Aunque el amor lo condicionen factores psicológicos y sociales, se origina en unos mecanismos que se activan en el organismo, en que intervienen genes, neurotransmisores, hormonas…, es decir, al sentir amor, lo que estás experimentando es una compleja reacción biológica.

En su avance imparable, los investigadores del cerebro van dando forma al andamiaje del amor en su afán por conocer mejor al ser humano, en este caso: las razones por las que Manuel se enamoró de Loli y no de Pepa, teniendo en cuenta que son tremendamente parecidas.

Helen Fisher, profesora en el departamento de Antropología de la Universidad Rutgers de Nueva York, intenta arrojar alguna luz sobre este reto.

“… hemos constatado que hay cuatro tipos de sistemas cerebrales, según la sustancia que más se segrega, y que estarían ligados a personalidades distintas y tendrían un papel en el enamoramiento.

Si una persona produce mucha dopamina, un neurotransmisor cerebral, tiene una personalidad exploradora, curiosa, energética; si produce mucha serotonina, otro neurotransmisor, tiene una personalidad que yo llamo de constructor, convencional, meticulosa; si produce mucha hormona testosterona, es lógica, con gran decisión, de esas personas que les gustan la ingeniería o las matemáticas, y si produce muchas hormonas estrógenos u oxitocina, es de personalidad negociadora, imaginativa, compasiva.

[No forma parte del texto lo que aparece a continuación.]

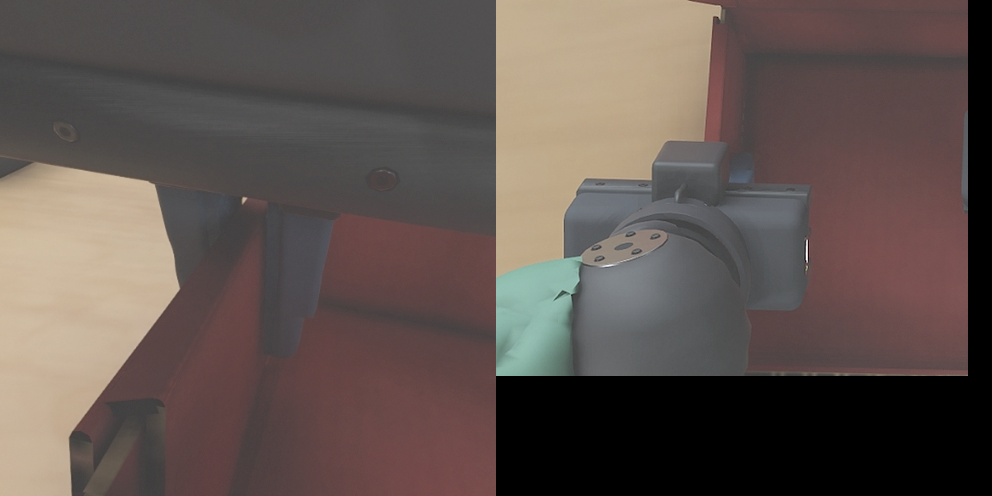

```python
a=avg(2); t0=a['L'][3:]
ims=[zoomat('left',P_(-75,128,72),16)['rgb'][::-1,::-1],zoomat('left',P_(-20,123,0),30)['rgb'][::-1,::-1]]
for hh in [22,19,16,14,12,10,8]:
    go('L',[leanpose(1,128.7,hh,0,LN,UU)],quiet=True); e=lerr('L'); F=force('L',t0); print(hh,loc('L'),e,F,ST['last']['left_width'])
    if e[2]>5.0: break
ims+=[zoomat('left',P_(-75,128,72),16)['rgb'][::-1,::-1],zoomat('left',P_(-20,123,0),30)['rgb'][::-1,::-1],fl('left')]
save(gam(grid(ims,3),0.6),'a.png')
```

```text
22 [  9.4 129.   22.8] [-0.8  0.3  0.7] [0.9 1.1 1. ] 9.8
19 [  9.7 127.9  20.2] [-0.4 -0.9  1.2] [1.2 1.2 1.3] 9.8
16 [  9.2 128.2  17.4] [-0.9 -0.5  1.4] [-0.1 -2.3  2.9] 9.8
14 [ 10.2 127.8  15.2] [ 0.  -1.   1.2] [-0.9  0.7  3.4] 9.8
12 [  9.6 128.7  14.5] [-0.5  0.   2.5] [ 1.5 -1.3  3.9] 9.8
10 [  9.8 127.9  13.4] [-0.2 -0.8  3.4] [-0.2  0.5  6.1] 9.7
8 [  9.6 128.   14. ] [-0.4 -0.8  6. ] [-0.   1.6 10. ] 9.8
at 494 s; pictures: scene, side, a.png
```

Pues hemos observado que las personas que tienen una personalidad curiosa o una convencional tienden a enamorarse de alguien que sea como ellas; en cambio, quien tiene una personalidad donde domina la testosterona tiende a sentirse atraído por quienes expresan mayores niveles de estrógenos y viceversa”.

Conclusión: Encontramos tanta verdad en la afirmación que sentencia que las personas tienden a enamorarse de aquellos/as que le son parecidas, que en la afirmación que propone lo contrario, es decir, que los extremos se atraen.

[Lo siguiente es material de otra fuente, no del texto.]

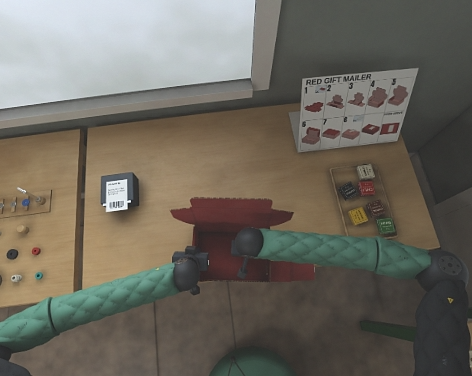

Esta base biológica de la personalidad y su papel en el enamoramiento, campo en el que Fisher se ha volcado en los últimos tres años, le ha abierto, dice, otra puerta: la genética del amor, un ámbito en el que apenas se ha profundizado. “Probablemente, hay razones genéticas, que aún no conocemos –al menos el 50% de lo que somos y hacemos es genético–, por las que, según cuál sea tu personalidad, eliges a alguien del mismo u otro tipo de personalidad”, dice la antropóloga. Habría, subraya, una determinación biológica en enamorarse de una u otra persona, además de los factores que se habían considerado hasta ahora: aspectos psicológicos, la atracción visual, compartir unos valores y una cultura o tener un nivel de inteligencia y socioeconómico similar.

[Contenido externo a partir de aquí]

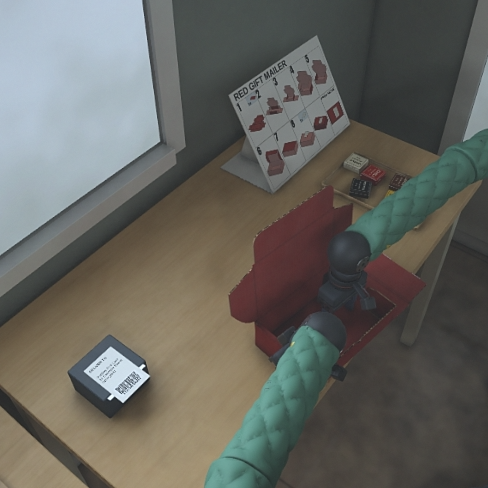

El psicólogo social Arthur Aron, de la Universidad de Nueva York-Stony Brook, ha colaborado con Fisher durante los últimos años en diversos estudios, junto a la neurobióloga Lucy Brown y otros investigadores.

En el año 2005 publicaron una investigación, en la Sociedad Americana de Fisiología, que recogía los resultados, obtenidos al estudiar a miles de personas enamoradas con entrevistas y cuestionarios, midiendo su actividad cerebral mediante técnicas de neuroimagen (tomografías y resonancias magnéticas funcionales) en el que se detallaba por primera vez lo que experimenta una persona en su cerebro cuando se enamora, es decir, las estructuras cerebrales que intervienen en el complejo proceso del enamoramiento.

“Hay diferentes sistemas cerebrales que se activan, por separado y compartiendo algunas áreas, para el sexo, el enamoramiento y el amor duradero, y ya somos capaces de entender esos circuitos básicos”, explica Helen Fisher.

El deseo sexual se activa por las hormonas sexuales (testosterona y estrógenos) y sobre todo en regiones del cerebro como el hipotálamo y la amígdala. Es un mecanismo más primario que el del amor y menos coincidente con él de lo que se pudiera creer.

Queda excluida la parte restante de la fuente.